The Systemic Score May Identify Life‐Threatening Evolution in Still Disease: Data from the GIRRCS AOSD‐Study Group and the AIDA Network Still Disease Registry
Piero Ruscitti, Francesco Masedu, Antonio Vitale, Valeria Caggiano, Ilenia Di Cola, Paola Cipriani, Marco Valenti, Henrique Ayres Mayrink Giardini, Isabele Parente de Brito Antonelli, Marilia Ambiel Dagostin, Giuseppe Lopalco, Florenzo Iannone, Morrone Maria, Ibrahim Almaghlouth, Kazi Nur Asfina, Hebatallah Hamed Ali, Francesco Ciccia, Daniela Iacono, Ilenia Pantano, Daniele Mauro, Petros P. Sfikakis, Maria G. Tektonidou, Katerina Laskari, Onorina Berardicurti, Lorenzo Dagna, Alessandro Tomelleri, Abdurrahman Tufan, Rıza Can Kardaş, Andrea Hinojosa‐Azaola, Eduardo Martín‐Nares, Perla Ayumi Kawakami‐Campos, Gaafar Ragab, Mohamed Tharwat Hegazy, Haner Di̇reskeneli̇, Fatma Alıbaz-Öner, Lampros Fotis, Paolo Sfriso, Marcello Govoni, Francesco La Torre, Maria Cristina Maggio, Carlomaurizio Montecucco, Ludovico De Stefano, Serena Bugatti, Silvia Rossi, Joanna Makowska, Emanuela Del Giudice, Giacomo Emmi, Elena Bartoloni, José Hernández‐Rodríguez, Giovanni Conti, Alma Nunzia Olivieri, Alberto Lo Gullo, Gabriele Simonini, Ombretta Viapiana, Ewa Więsik–Szewczyk, Şükran Erten, Francesco Carubbi, Amato de Paulis, Armin Maier, Samar Tharwat, Stefania Costi, Annamaria Iagnocco, Gian Domenico Sebastiani, Antonio Gidaro, Antonio Brucato, Αναστάσιος Καραμανάκος, Nurullah Akkoç, Francesco Caso, Luisa Costa, Marcella Prete, Federico Perosa, Fabiola Atzeni, Giuliana Guggino, Claudia Fabiani, Bruno Frediani, Roberto Giacomelli, Luca Cantarini
Abstract
OBJECTIVE: We aimed to evaluate the clinical usefulness of the systemic score in the prediction of life-threatening evolution in Still disease. We also aimed to assess the clinical relevance of each component of the systemic score in predicting life-threatening evolution and to derive patient subsets accordingly. METHODS: A multicenter, observational, prospective study was designed including patients included in the Gruppo Italiano Di Ricerca in Reumatologia Clinica e Sperimentale Adult-Onset Still Disease Study Group and the Autoinflammatory Disease Alliance Network Still Disease Registry. Patients were assessed to see if the variables to derive the systemic score were available. The life-threatening evolution was defined as mortality, whatever the clinical course, and/or macrophage activation syndrome, a secondary hemophagocytic lymphohistiocytosis associated with a poor prognosis.
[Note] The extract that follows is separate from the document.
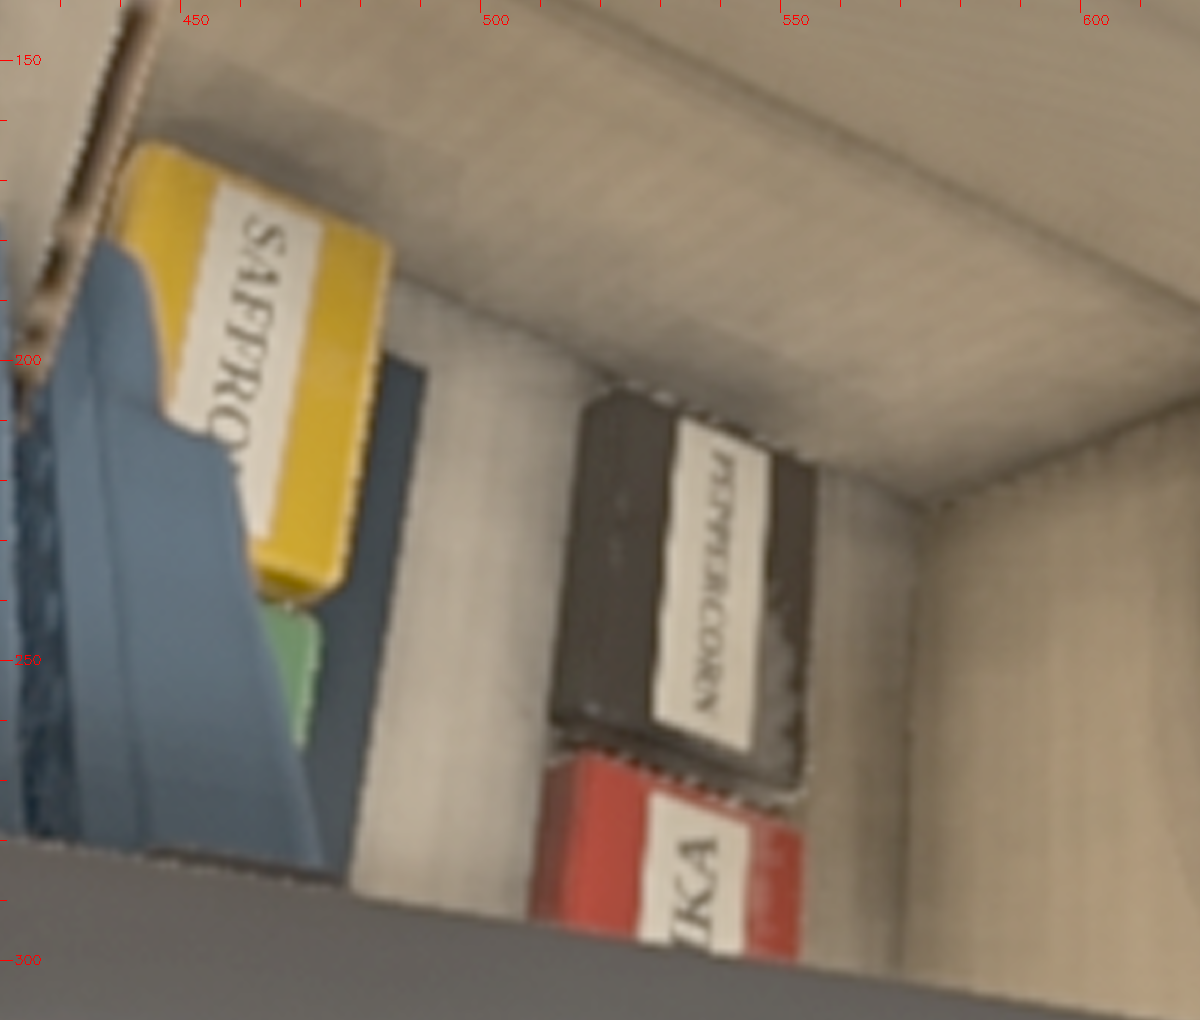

RESULTS: A total of 597 patients with Still disease were assessed (mean ± SD age 36.6 ± 17.3 years; male 44.4%). The systemic score, assessed as a continuous variable, significantly predicted the life-threatening evolution (odds ratio [OR] 1.24; 95% confidence interval [CI] 1.07-1.42; P = 0.004). A systemic score ≥7 also significantly predicted the likelihood of a patient experiencing life-threatening evolution (OR 3.36; 95% CI 1.81-6.25; P < 0.001). Assessing the clinical relevance of each component of the systemic score, liver involvement (OR 1.68; 95% CI 1.48-2.67; P = 0.031) and lung disease (OR 2.12; 95% CI 1.14-4.49; P = 0.042) both significantly predicted life-threatening evolution. The clinical characteristics of patients with liver involvement and lung disease were derived, highlighting their relevance in multiorgan disease manifestations. CONCLUSION: The clinical utility of the systemic score was shown in identifying Still disease at a higher risk of life-threatening evolution in a large cohort. Furthermore, the clinical relevance of liver involvement and lung disease was highlighted.